Uncertainty in long-run economic growth
Uncertainty in future economic growth can influence climate policy. Image courtesy of iStock/MicroStockHub.
Modeling uncertainty in forecasts of long-run economic growth is an essential part of climate change research that the Intergovernmental Panel on Climate Change (IPCC) has highlighted as a priority. Peter Christensen et al. (pp. 5409–5414) developed comprehensive estimates of the uncertainty in long-run projections of global and regional per capita economic growth rates. The authors used two methods to estimate per capita GDP growth rates and their uncertainties through the year 2100: a survey of 16 experts’ predictions and a statistical method designed to estimate variability in annual average growth rates on the timescale of a decade or longer. The interquartile range of the average global growth rates to 2100 from expert forecasts was 1.4–2.9% per year, while that from the statistical forecasts was 1.7–2.7% per year. Both methods indicated greater uncertainty in long-term growth rates than is assumed in the full range of climate change scenarios, implying a greater likelihood of extreme climate change outcomes than is currently assumed. The authors modeled the distribution of projected greenhouse gas emissions using these long-run growth rates and found a greater than 35% chance of exceeding the highest values assumed in the IPCC’s representative concentration pathways. According to the authors, the large uncertainty about future growth has implications for climate policy and other social programs that rely upon long-run growth forecasts. — B.D.
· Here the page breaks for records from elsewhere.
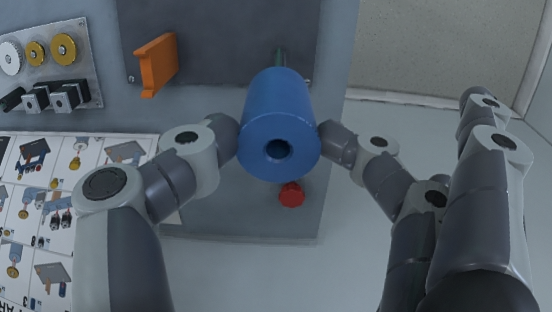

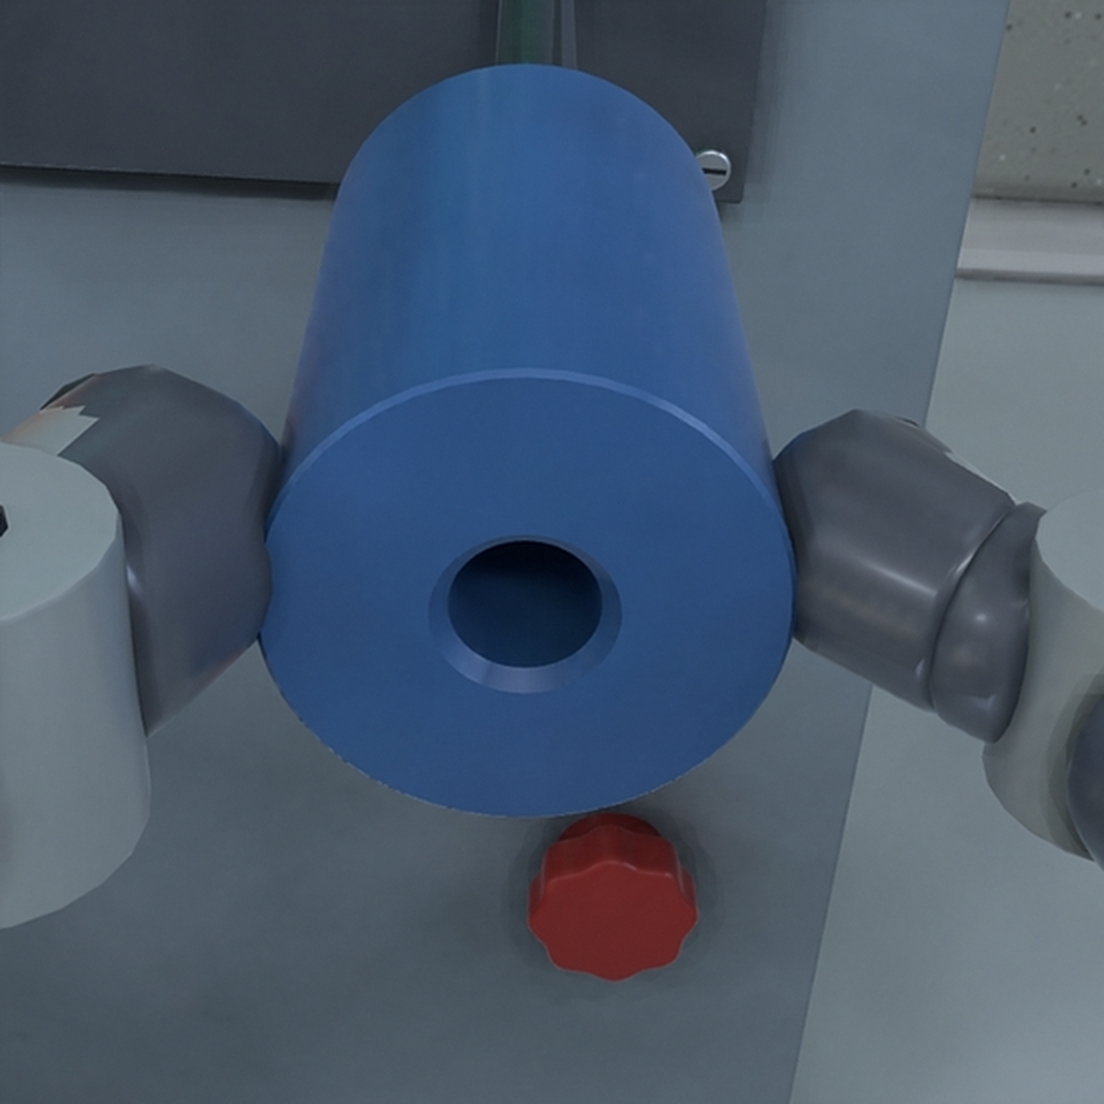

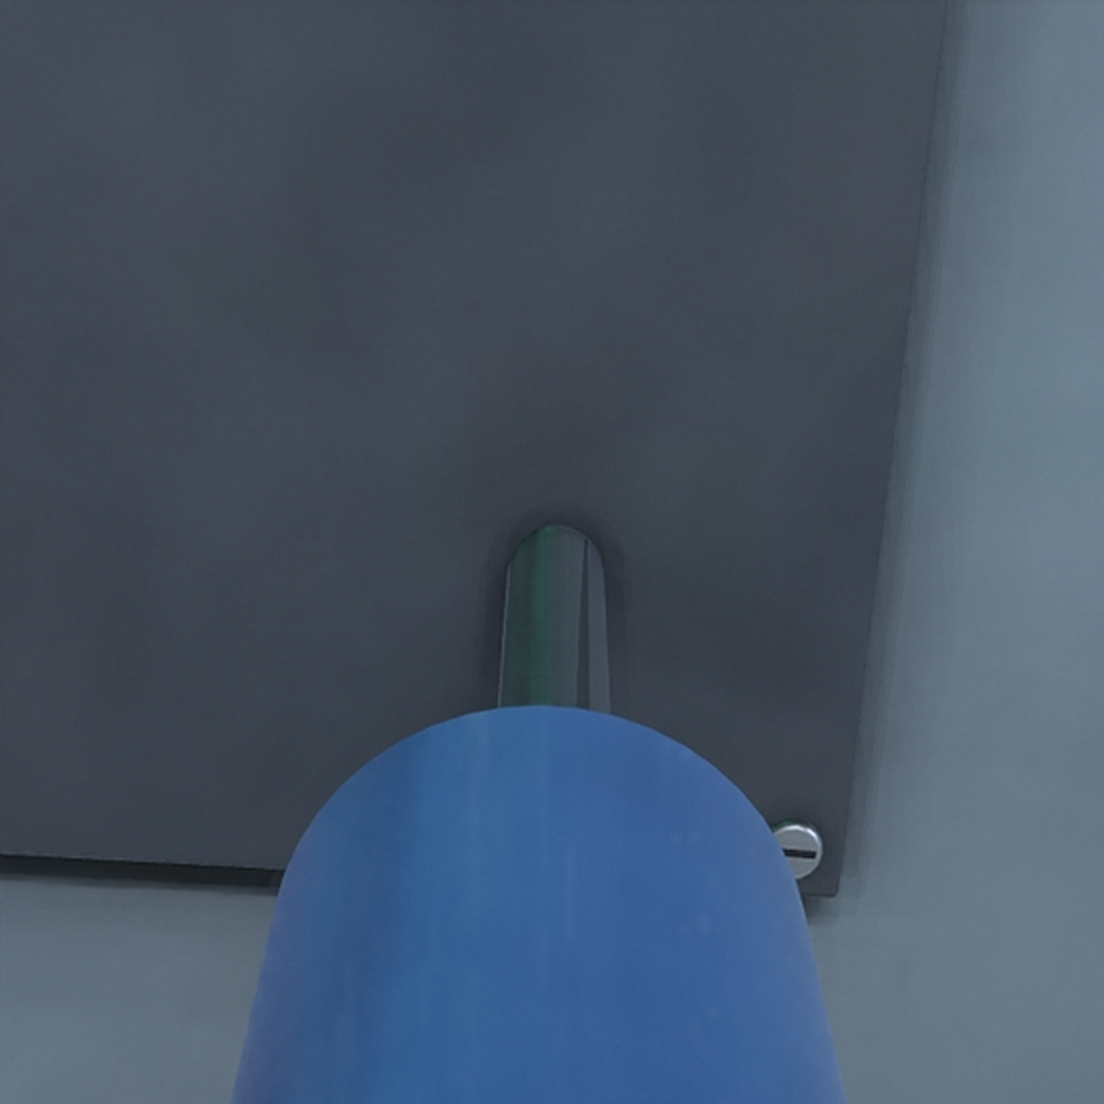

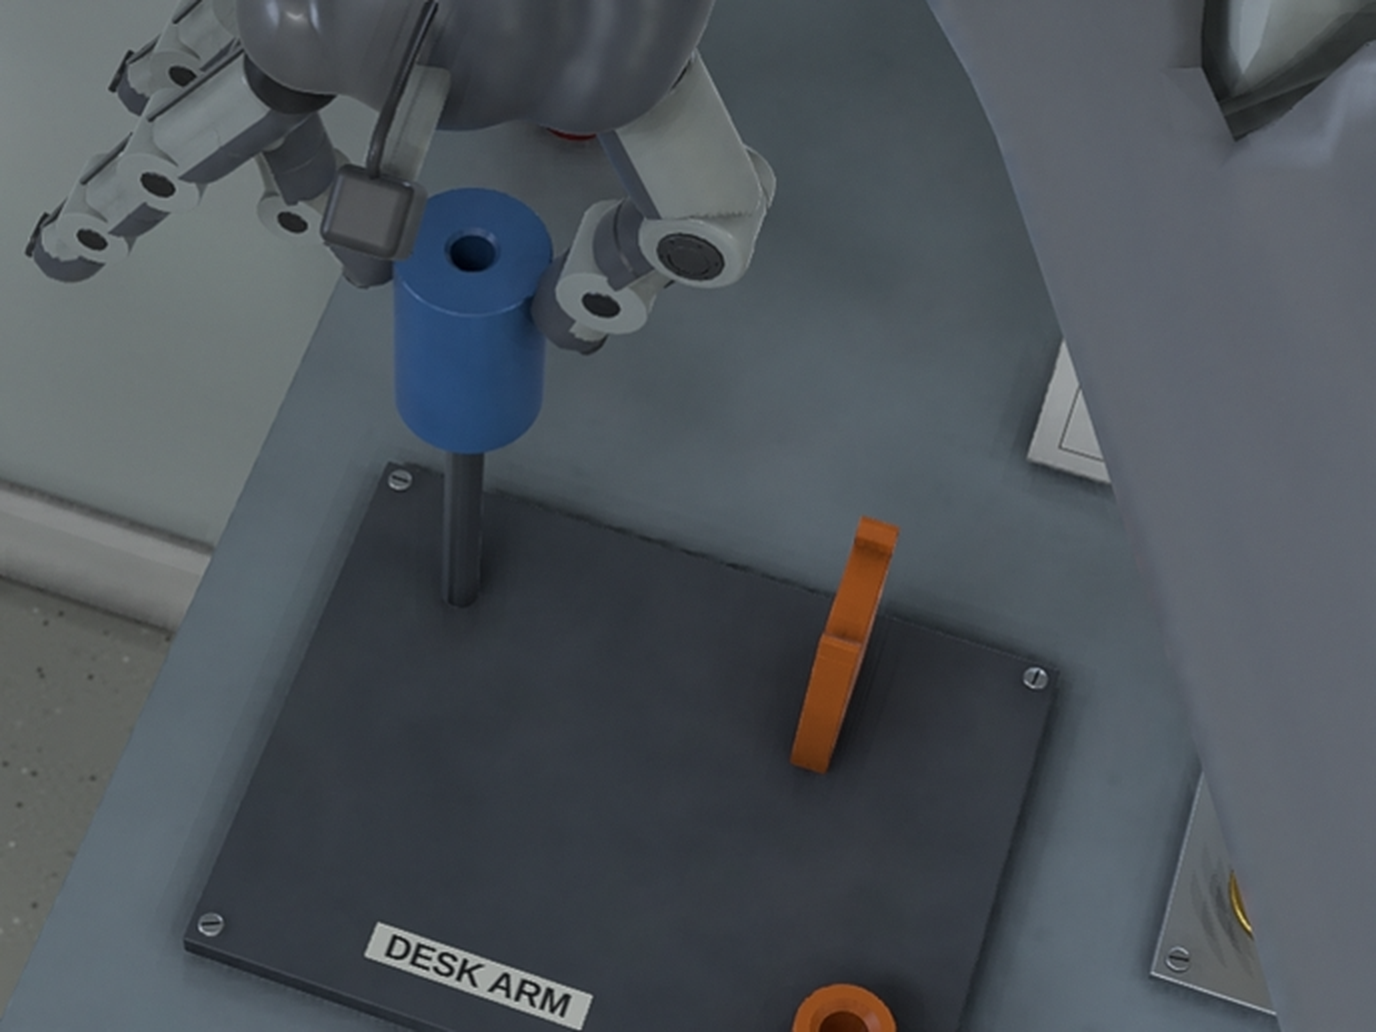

Reducing resistance to CRISPR gene drives
CRISPR gene drives can rapidly spread an allele through a population, but the drives’ tendency to generate resistance alleles has limited their potential applications. Jackson Champer et al. (pp. 5522–5527) used several Drosophila melanogaster homing gene drive constructs to explore techniques for reducing resistance. The authors found that multiplexing guide RNAs (gRNAs)—where the drive construct contains multiple gRNAs targeting neighboring sites—successfully reduced germline resistance rates and significantly increased drive conversion efficiency. The authors also found that an autosomal drive can successfully achieve gene drive conversion in the male germline without subsequent formation of resistance alleles in the embryo, suggesting that restricting drive activity to the male germline could suppress embryonic resistance allele formation. In addition, gene drives using the nanos promoter had significantly lower formation of somatic resistance alleles than drives using the vasa promoter. The authors report that a drive’s genomic location significantly affected embryonic resistance allele formation but had a relatively small effect on germline drive conversion and resistance allele formation. The authors conclude that gene drives using more than one gRNA represent a promising strategy for reducing resistance allele formation, and the approach may help develop gene drives for use in natural insect populations. — S.R.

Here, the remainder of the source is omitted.